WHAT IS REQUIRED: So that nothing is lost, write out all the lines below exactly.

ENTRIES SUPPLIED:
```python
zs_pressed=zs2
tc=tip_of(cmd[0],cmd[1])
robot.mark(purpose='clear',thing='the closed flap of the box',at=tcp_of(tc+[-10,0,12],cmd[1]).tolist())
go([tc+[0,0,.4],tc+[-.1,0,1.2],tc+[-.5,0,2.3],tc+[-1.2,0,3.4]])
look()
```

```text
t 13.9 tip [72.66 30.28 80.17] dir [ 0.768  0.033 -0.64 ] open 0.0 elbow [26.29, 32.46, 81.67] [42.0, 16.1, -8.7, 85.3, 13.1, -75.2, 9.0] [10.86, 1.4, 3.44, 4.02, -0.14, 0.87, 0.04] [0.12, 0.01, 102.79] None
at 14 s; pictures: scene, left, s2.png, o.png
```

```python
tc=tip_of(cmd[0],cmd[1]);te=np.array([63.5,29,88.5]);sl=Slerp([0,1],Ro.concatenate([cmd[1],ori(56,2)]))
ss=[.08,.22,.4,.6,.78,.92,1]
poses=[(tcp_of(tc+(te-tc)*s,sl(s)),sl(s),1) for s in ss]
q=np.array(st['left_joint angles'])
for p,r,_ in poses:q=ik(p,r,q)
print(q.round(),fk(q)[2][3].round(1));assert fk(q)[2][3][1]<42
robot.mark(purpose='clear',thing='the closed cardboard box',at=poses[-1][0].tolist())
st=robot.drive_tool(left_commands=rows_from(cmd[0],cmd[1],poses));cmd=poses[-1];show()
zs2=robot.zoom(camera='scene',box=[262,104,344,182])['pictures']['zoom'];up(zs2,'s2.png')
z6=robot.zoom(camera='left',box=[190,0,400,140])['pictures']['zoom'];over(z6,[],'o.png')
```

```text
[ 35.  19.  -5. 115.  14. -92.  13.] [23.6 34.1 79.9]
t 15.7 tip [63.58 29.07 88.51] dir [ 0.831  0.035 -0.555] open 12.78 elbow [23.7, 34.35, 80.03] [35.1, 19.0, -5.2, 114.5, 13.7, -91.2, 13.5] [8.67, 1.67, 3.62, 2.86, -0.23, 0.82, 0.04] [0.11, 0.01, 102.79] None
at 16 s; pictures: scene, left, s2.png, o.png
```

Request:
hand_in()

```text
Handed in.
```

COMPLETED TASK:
```python
zs_pressed=zs2
tc=tip_of(cmd[0],cmd[1])
robot.mark(purpose='clear',thing='the closed flap of the box',at=tcp_of(tc+[-10,0,12],cmd[1]).tolist())
go([tc+[0,0,.4],tc+[-.1,0,1.2],tc+[-.5,0,2.3],tc+[-1.2,0,3.4]])
look()
```

```text
t 13.9 tip [72.66 30.28 80.17] dir [ 0.768  0.033 -0.64 ] open 0.0 elbow [26.29, 32.46, 81.67] [42.0, 16.1, -8.7, 85.3, 13.1, -75.2, 9.0] [10.86, 1.4, 3.44, 4.02, -0.14, 0.87, 0.04] [0.12, 0.01, 102.79] None
at 14 s; pictures: scene, left, s2.png, o.png
```

```python
tc=tip_of(cmd[0],cmd[1]);te=np.array([63.5,29,88.5]);sl=Slerp([0,1],Ro.concatenate([cmd[1],ori(56,2)]))
ss=[.08,.22,.4,.6,.78,.92,1]
poses=[(tcp_of(tc+(te-tc)*s,sl(s)),sl(s),1) for s in ss]
q=np.array(st['left_joint angles'])
for p,r,_ in poses:q=ik(p,r,q)
print(q.round(),fk(q)[2][3].round(1));assert fk(q)[2][3][1]<42
robot.mark(purpose='clear',thing='the closed cardboard box',at=poses[-1][0].tolist())
st=robot.drive_tool(left_commands=rows_from(cmd[0],cmd[1],poses));cmd=poses[-1];show()
zs2=robot.zoom(camera='scene',box=[262,104,344,182])['pictures']['zoom'];up(zs2,'s2.png')
z6=robot.zoom(camera='left',box=[190,0,400,140])['pictures']['zoom'];over(z6,[],'o.png')
```

```text
[ 35.  19.  -5. 115.  14. -92.  13.] [23.6 34.1 79.9]
t 15.7 tip [63.58 29.07 88.51] dir [ 0.831  0.035 -0.555] open 12.78 elbow [23.7, 34.35, 80.03] [35.1, 19.0, -5.2, 114.5, 13.7, -91.2, 13.5] [8.67, 1.67, 3.62, 2.86, -0.23, 0.82, 0.04] [0.11, 0.01, 102.79] None
at 16 s; pictures: scene, left, s2.png, o.png
```

Request:
hand_in()

```text
Handed in.
```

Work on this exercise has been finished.